Se o Congresso resolver aprovar a prorrogação, sem ser via crédito extraordinário, os gastos com o pagamento do auxílio vão concorrer com o teto de gastos no espaço orçamentário, cortando ainda mais despesas discricionárias (aquelas que não são obrigatórias, como investimentos), que já estão bem baixas. Além disso, o governo terá que incorporar mais de R$ 20 bilhões de despesas com o impacto do aumento da inflação e da prorrogação da desoneração da folha de pagamentos.
Segundo apurou o Estadão, a Secretaria de Orçamento do Ministério da Economia avalia que a prorrogação não poderia ser feita com crédito extraordinário depois do fim do orçamento de guerra e do estado de calamidade. O ministro da economia trabalha para barrar a prorrogação porque argumenta que não há dinheiro para continuar gastando com o auxílio, segundo uma fonte da equipe econômica. Técnicos do Tribunal de Contas da União (TCU) também apontam restrições ao uso apenas do crédito extraordinário.
Divergências
Na avaliação do Daniel Couri, diretor da Instituição Fiscal Independente (IFI) do Senado, o problema é de “interpretação”. “Deveria ter uma interpretação menos restritiva para que as despesas com a pandemia em 2021 fiquem fora do teto”, diz Couri, que não vê nem mesma a necessidade de prorrogação do estado de calamidade. “Em 2021, ainda precisaríamos socorrer as pessoas porque eles não têm emprego e a vida delas não voltou ao normal”. Para ele, tentar achar uma interpretação mais literal do que “pode e não pode” prejudica até mesmo o combate dos efeitos da pandemia.
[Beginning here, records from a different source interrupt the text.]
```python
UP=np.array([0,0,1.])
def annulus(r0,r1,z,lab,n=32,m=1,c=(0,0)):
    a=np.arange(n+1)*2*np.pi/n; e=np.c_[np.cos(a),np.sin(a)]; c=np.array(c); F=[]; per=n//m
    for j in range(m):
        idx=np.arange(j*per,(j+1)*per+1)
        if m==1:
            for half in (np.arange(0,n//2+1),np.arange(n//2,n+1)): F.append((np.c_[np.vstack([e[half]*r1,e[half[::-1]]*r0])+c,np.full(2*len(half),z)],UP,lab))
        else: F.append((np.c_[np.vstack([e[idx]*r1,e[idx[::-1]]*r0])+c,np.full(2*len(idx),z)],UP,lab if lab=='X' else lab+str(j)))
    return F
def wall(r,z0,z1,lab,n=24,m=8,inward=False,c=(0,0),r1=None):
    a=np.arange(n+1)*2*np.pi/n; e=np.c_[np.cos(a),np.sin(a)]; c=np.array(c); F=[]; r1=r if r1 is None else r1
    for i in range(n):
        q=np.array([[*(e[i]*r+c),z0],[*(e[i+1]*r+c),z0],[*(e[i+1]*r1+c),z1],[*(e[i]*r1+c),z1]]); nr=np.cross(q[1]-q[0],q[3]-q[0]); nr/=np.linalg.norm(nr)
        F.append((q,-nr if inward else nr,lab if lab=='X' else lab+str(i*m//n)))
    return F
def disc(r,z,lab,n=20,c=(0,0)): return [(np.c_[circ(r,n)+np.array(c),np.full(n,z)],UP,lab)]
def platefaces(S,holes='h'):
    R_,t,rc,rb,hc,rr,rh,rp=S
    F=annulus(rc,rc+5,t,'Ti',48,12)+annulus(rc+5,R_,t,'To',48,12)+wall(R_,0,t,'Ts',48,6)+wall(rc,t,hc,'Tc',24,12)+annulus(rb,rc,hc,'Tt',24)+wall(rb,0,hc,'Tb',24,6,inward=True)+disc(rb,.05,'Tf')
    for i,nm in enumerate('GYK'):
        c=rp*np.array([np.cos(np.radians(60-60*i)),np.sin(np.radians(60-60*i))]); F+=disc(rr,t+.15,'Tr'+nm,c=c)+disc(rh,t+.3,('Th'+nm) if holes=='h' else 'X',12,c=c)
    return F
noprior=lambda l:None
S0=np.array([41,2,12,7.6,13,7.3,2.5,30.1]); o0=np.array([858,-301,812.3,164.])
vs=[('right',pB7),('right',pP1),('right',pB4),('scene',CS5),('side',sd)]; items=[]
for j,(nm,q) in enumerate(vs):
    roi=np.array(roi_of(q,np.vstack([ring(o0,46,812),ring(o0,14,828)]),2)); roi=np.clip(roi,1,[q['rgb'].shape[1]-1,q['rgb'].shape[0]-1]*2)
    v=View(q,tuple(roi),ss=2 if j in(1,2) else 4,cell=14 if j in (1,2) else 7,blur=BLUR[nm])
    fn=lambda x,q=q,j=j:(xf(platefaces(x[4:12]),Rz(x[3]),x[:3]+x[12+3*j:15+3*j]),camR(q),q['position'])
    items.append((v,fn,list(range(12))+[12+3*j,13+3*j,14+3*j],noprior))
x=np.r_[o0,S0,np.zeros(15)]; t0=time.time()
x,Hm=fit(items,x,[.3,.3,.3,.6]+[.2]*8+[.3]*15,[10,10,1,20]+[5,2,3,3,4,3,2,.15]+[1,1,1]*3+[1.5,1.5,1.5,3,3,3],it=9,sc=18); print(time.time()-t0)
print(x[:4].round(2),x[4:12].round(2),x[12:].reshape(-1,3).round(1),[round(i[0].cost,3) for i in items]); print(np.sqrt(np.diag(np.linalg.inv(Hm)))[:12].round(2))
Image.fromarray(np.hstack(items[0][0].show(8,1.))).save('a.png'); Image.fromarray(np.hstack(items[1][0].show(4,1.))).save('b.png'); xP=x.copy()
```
Na sua avaliação, o Congresso não vai deixar acabar o auxílio sem ter nada para substituí-lo. Por isso, a IFI avalia com alta a chance de prorrogação.
“O ideal seria contemplar a despesa nova no projeto de Orçamento, que ainda não foi apreciado. A despesa vai precisar acontecer, pois o mercado de trabalho segue muito precário e a ocupação deve cair perto de 9%, neste ano, para recuperar apenas pouco menos de 2% no ano que vem. Um contingente importante de pessoas precisará de algum auxílio”, diz Felipe Salto, diretor executivo da IFI.
O consultor do Senado, Pedro Fernando Nery, alerta que para problema que será virar o ano com uma queda do orçamento de R$ 322 bilhões do auxílio para R$ 35 bilhões do Bolsa Família. “Vamos observar uma alta relevante dos indicadores de pobreza já que o auxílio evitou que 30 milhões ficassem na pobreza esse ao e talvez uma alta no desemprego”, prevê. Segundo Nery, a preocupação é como ficam os informais e desempregados até a vacina chegar.
Especialista em contas públicas, a procuradora do Ministério Público de Contas do Estado de São Paulo, Élida Graziane, diz que sem auxílio haverá um cenário de depressão econômica, insegurança alimentar e caos nas políticas de assistência social e segurança pública. “Tendemos a viver algo análogo à revolta chilena contra o receituário de redução do Estado”, diz. Segundo ela, a prorrogação poderá ser feita com a extensão do decreto de calamidade. “Assim o orçamento de guerra continua a vigorar”, ressalta. Graziane avalia que não dá fazer somente abrindo um crédito extraordinário porque a prorrogação é previsível.
A expectativa da equipe econômica é que depois das eleições o presidente Jair Bolsonaro anuncie as medidas fiscais em negociação com as lideranças do governo. O pacote prevê medidas de gatilhos (corte de despesas com pessoal), redução de renúncias tributárias e subsídios, além de aprovação de mudanças nos fundos públicos que podem garantir mais espaço fiscal e permitir a criação do novo programa social em 2021. Ainda não há consenso para incluir no pacote o que está sendo chamado de “semidesindexação” das despesas do Orçamento acima de um salário mínimo (ou seja, desobrigar a correção automática desses benefícios).